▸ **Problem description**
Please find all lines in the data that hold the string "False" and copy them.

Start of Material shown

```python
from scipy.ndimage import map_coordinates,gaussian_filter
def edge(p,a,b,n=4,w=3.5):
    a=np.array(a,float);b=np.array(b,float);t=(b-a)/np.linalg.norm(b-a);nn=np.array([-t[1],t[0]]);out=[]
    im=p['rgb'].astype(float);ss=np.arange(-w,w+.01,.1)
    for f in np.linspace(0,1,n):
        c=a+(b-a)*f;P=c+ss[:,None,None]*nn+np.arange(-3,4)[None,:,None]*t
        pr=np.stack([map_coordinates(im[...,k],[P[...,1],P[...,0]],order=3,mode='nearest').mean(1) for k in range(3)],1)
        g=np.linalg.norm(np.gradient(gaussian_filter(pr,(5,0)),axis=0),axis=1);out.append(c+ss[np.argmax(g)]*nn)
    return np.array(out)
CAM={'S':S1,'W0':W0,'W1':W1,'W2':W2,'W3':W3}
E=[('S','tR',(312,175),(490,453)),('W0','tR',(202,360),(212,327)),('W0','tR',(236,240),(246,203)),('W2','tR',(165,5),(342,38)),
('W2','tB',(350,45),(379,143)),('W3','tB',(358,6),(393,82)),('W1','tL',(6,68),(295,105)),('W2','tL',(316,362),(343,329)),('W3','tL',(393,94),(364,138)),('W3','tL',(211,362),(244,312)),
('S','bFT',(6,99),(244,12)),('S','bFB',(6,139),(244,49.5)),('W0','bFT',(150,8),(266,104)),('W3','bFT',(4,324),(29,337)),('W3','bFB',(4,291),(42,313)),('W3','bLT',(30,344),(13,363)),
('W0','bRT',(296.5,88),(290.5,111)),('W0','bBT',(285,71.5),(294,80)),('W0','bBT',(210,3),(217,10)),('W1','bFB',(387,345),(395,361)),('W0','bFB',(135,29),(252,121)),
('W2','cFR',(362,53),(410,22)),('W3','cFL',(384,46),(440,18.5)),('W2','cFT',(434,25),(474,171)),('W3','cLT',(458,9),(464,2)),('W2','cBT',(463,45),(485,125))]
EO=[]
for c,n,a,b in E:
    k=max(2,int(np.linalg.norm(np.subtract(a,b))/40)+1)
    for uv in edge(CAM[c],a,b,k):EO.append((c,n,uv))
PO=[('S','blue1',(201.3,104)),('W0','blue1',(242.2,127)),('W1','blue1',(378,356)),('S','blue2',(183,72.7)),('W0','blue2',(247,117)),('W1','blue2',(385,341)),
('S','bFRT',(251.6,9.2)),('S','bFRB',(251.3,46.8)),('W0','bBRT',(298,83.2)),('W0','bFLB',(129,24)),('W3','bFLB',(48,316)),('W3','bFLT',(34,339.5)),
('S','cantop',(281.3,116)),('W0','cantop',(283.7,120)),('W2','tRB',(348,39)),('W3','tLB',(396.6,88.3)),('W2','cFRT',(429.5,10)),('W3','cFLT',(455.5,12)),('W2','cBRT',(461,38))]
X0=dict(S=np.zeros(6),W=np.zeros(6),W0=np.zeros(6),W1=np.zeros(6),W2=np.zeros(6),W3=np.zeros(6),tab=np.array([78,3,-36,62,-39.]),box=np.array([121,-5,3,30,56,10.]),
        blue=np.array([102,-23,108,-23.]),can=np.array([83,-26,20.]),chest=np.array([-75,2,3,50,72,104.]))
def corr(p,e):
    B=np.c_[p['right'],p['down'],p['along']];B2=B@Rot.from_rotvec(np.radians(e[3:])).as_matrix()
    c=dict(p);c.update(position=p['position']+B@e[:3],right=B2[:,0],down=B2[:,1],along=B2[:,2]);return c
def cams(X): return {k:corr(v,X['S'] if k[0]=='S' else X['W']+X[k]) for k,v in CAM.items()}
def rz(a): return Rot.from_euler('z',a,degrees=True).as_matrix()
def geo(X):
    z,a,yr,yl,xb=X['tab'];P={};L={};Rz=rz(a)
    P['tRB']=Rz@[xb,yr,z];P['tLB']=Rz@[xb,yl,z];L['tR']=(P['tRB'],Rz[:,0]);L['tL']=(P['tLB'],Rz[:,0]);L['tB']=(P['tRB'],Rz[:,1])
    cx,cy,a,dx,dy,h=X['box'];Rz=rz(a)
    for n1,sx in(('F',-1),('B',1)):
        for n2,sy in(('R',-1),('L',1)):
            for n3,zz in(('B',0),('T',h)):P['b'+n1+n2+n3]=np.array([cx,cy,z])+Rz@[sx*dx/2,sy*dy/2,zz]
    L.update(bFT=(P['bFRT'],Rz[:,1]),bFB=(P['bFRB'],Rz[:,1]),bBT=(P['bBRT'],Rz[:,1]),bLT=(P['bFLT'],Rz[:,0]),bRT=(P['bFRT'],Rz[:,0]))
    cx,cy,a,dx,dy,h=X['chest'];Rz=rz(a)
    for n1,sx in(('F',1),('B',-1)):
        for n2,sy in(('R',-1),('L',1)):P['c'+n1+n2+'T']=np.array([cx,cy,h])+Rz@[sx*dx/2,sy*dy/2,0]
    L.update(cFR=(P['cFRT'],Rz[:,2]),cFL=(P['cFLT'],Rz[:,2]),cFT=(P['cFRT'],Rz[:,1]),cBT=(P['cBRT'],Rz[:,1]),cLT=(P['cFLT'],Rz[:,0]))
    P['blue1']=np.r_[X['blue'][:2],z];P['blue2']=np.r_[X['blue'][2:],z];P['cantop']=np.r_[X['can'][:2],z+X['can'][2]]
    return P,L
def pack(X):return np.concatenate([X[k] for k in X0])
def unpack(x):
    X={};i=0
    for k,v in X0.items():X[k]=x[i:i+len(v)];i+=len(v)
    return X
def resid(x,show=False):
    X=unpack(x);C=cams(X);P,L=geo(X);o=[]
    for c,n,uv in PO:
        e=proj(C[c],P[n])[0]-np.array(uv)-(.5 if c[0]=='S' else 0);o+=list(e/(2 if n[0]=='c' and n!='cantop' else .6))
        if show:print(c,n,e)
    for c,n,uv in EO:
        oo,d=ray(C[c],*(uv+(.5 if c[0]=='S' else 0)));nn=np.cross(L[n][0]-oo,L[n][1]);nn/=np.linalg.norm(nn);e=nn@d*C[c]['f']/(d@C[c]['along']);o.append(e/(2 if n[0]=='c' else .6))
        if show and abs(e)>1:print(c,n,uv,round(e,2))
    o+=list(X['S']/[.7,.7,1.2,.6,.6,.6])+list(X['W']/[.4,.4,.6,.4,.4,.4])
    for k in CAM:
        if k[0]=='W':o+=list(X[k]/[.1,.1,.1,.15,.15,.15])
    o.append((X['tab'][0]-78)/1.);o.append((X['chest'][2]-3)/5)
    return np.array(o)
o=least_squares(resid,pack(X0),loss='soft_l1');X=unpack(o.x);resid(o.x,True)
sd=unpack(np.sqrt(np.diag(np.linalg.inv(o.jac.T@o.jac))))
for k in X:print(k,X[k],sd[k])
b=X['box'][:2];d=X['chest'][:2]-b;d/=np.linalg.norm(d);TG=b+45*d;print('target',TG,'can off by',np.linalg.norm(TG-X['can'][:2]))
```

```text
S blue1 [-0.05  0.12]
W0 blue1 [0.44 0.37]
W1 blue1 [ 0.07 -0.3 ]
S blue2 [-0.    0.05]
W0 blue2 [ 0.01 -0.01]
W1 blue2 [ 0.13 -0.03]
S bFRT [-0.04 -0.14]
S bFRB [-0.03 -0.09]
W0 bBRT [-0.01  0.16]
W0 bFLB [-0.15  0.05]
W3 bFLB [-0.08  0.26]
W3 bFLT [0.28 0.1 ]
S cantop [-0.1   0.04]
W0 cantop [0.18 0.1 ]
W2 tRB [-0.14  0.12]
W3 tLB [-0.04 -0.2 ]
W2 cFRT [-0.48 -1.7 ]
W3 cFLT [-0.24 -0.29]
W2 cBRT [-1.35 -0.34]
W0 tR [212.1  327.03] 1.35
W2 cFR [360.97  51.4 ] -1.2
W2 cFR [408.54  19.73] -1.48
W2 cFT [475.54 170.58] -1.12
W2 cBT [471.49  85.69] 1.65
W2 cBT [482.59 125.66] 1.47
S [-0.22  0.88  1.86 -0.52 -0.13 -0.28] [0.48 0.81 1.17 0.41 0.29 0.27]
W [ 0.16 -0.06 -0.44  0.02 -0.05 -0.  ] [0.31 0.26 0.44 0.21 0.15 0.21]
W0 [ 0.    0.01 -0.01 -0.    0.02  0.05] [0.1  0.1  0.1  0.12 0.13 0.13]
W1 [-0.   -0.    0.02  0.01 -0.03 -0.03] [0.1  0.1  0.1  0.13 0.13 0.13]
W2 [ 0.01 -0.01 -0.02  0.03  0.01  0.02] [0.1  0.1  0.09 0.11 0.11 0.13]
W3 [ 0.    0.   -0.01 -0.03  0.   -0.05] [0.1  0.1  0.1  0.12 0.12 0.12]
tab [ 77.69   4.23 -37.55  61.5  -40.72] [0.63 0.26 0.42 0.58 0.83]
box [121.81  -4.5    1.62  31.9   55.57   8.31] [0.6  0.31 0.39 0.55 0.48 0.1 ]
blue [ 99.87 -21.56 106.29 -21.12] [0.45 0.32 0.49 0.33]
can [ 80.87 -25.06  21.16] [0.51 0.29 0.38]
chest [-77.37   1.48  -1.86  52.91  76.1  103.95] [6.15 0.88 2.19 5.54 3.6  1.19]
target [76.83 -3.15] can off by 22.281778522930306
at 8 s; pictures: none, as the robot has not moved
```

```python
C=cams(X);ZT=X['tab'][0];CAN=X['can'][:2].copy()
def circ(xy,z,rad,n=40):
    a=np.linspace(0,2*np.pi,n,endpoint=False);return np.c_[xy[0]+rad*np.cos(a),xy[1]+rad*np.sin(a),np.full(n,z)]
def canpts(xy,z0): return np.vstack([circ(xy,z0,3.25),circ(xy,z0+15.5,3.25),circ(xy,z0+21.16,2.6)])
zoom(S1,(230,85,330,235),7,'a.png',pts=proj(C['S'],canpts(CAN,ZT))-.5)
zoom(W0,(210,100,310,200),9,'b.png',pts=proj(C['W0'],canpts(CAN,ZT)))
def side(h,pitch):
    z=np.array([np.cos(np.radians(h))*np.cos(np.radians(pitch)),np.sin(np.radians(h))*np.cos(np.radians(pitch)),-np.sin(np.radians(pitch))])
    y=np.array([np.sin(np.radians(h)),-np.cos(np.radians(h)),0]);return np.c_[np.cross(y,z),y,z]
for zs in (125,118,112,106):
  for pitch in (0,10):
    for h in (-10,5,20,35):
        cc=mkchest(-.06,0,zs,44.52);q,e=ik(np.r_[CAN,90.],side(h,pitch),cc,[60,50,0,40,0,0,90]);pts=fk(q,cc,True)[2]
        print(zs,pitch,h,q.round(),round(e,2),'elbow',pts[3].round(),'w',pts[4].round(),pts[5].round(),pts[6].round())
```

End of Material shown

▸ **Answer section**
def resid(x,show=False):
    a=np.linspace(0,2*np.pi,n,endpoint=False);return np.c_[xy[0]+rad*np.cos(a),xy[1]+rad*np.sin(a),np.full(n,z)]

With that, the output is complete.